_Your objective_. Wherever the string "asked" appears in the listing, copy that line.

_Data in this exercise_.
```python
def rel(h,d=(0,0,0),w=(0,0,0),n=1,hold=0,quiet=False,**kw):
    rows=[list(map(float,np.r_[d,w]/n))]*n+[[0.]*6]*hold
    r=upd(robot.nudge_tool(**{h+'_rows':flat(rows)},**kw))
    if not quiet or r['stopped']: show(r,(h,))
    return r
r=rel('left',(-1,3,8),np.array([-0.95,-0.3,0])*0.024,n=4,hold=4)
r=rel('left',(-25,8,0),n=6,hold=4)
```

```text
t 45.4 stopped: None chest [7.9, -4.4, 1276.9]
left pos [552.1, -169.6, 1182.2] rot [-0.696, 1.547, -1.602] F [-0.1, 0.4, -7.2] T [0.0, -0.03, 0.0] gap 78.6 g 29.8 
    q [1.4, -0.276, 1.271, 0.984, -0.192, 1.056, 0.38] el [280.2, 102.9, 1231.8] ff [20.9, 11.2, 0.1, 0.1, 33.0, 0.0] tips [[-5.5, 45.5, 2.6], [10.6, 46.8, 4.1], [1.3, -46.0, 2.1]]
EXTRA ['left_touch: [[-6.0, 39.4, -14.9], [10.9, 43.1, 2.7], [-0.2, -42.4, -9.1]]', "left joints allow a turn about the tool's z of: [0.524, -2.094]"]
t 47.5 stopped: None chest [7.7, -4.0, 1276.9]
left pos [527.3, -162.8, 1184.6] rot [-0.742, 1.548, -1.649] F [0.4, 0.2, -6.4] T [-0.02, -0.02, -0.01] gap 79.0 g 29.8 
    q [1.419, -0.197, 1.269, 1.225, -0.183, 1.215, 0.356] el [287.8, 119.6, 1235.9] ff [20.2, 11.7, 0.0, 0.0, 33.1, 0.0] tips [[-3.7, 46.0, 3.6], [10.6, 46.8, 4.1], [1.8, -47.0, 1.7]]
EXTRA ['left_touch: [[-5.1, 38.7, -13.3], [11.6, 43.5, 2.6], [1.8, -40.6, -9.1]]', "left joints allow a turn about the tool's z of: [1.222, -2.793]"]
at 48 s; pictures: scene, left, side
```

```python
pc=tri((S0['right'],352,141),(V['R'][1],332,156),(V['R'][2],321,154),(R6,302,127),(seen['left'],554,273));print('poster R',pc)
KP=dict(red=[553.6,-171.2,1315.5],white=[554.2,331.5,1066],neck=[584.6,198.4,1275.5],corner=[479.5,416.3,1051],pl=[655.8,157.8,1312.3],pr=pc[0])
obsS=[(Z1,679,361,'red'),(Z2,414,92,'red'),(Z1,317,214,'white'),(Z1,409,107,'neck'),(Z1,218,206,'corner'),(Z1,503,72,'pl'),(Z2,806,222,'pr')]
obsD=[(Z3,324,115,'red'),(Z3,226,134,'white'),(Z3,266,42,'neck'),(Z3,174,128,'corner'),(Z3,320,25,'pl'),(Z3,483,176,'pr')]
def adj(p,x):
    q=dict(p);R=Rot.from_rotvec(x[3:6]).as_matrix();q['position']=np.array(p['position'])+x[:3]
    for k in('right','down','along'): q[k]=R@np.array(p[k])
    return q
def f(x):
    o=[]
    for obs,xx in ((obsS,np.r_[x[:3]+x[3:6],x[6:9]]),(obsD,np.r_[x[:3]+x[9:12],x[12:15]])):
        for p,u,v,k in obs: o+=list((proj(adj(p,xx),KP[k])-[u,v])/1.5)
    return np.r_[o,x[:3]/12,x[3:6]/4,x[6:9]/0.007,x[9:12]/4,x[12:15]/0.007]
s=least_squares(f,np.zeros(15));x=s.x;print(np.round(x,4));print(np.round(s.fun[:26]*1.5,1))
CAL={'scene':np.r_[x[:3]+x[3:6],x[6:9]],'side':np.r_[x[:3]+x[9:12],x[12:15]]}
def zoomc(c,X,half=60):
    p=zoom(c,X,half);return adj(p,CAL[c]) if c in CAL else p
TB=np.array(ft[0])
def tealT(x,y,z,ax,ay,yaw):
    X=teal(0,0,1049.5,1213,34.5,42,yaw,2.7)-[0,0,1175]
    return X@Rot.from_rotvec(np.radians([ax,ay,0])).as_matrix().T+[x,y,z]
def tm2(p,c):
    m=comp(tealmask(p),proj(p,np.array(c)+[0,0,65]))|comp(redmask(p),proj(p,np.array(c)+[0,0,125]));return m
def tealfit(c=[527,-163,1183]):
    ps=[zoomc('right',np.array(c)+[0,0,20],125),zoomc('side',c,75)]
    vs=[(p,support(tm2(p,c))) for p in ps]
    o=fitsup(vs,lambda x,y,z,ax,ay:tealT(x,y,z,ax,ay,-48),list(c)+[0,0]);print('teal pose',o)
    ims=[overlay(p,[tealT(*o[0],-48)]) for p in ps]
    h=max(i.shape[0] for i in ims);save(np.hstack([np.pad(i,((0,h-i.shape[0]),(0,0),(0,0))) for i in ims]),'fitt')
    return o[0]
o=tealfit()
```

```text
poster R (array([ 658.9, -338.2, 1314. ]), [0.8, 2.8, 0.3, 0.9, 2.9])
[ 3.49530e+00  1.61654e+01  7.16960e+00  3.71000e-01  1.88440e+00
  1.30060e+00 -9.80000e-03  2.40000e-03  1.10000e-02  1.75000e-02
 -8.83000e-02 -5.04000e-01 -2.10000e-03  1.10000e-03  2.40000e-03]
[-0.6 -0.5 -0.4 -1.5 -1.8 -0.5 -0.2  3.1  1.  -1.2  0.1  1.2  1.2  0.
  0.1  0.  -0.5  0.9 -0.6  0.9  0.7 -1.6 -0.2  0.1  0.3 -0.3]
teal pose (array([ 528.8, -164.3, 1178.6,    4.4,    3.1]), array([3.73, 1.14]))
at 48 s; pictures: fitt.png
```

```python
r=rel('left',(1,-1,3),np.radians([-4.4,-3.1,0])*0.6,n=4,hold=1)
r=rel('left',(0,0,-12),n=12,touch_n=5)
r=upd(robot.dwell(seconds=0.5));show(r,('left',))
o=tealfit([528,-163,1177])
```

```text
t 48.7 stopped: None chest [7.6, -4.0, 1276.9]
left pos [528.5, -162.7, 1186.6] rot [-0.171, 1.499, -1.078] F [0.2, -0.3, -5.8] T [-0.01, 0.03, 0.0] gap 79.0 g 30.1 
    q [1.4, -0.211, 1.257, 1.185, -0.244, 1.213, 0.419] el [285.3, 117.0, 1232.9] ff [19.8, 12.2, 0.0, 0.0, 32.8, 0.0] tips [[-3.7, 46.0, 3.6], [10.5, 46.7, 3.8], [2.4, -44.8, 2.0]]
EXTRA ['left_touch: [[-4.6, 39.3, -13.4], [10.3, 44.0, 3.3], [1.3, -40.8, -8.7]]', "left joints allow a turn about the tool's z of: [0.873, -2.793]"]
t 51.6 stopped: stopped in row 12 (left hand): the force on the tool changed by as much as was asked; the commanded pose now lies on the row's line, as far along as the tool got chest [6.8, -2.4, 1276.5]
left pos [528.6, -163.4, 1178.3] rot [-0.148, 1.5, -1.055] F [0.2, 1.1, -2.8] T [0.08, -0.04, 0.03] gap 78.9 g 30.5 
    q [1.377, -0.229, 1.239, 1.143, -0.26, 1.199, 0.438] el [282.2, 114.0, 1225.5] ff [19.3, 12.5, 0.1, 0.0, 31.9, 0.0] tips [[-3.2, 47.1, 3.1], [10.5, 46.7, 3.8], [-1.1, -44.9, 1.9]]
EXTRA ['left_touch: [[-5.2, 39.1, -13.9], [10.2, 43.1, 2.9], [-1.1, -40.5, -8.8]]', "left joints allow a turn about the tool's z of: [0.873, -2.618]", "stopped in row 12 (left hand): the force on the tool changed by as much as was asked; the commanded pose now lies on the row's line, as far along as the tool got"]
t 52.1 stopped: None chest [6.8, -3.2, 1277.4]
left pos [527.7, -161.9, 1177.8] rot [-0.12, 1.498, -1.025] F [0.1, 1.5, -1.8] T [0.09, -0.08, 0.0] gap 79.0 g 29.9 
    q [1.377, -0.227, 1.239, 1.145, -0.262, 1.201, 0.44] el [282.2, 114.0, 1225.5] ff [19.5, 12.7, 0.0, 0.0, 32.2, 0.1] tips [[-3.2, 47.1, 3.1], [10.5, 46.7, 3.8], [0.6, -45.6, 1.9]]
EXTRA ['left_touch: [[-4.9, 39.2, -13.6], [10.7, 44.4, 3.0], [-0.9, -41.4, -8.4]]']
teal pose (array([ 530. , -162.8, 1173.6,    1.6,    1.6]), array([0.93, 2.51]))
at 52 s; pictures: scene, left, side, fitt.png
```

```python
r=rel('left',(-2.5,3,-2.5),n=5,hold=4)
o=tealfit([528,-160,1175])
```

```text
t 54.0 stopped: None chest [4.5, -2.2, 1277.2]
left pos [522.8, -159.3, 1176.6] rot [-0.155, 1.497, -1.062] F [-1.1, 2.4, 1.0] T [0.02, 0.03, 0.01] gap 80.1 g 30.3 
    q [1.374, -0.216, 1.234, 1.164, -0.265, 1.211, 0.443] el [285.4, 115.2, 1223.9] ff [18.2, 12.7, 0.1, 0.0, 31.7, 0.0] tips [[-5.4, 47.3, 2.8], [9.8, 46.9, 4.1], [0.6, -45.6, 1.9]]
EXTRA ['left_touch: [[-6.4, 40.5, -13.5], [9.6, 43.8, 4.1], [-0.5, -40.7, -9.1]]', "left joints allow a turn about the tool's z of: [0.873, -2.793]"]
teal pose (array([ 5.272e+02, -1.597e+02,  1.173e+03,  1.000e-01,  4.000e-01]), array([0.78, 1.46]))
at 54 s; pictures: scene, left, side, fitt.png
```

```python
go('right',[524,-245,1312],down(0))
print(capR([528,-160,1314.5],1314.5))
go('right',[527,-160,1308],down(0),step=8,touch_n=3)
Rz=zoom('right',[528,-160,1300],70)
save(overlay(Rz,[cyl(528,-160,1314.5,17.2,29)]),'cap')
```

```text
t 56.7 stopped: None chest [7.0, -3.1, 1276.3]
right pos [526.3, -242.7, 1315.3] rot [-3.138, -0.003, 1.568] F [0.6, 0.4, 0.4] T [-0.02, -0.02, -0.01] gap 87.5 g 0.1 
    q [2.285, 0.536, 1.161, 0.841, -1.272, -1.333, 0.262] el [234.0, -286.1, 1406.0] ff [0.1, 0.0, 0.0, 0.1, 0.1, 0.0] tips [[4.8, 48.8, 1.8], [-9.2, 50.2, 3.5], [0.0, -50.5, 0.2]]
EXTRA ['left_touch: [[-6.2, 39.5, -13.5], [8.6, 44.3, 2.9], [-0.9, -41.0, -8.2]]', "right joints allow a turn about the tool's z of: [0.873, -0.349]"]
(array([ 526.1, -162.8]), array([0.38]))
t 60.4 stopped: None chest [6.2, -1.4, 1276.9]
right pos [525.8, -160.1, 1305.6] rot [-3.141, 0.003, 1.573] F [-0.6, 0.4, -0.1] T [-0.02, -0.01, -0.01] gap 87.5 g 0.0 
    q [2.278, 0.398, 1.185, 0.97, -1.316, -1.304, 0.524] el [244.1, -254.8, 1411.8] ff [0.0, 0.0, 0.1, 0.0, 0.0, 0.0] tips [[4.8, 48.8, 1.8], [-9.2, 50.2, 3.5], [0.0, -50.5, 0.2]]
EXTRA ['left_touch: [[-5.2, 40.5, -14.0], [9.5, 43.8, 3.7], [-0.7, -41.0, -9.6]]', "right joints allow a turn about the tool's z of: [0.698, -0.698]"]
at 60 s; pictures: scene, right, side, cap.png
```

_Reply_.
t 51.6 stopped: stopped in row 12 (left hand): the force on the tool changed by as much as was asked; the commanded pose now lies on the row's line, as far along as the tool got chest [6.8, -2.4, 1276.5]
EXTRA ['left_touch: [[-5.2, 39.1, -13.9], [10.2, 43.1, 2.9], [-1.1, -40.5, -8.8]]', "left joints allow a turn about the tool's z of: [0.873, -2.618]", "stopped in row 12 (left hand): the force on the tool changed by as much as was asked; the commanded pose now lies on the row's line, as far along as the tool got"]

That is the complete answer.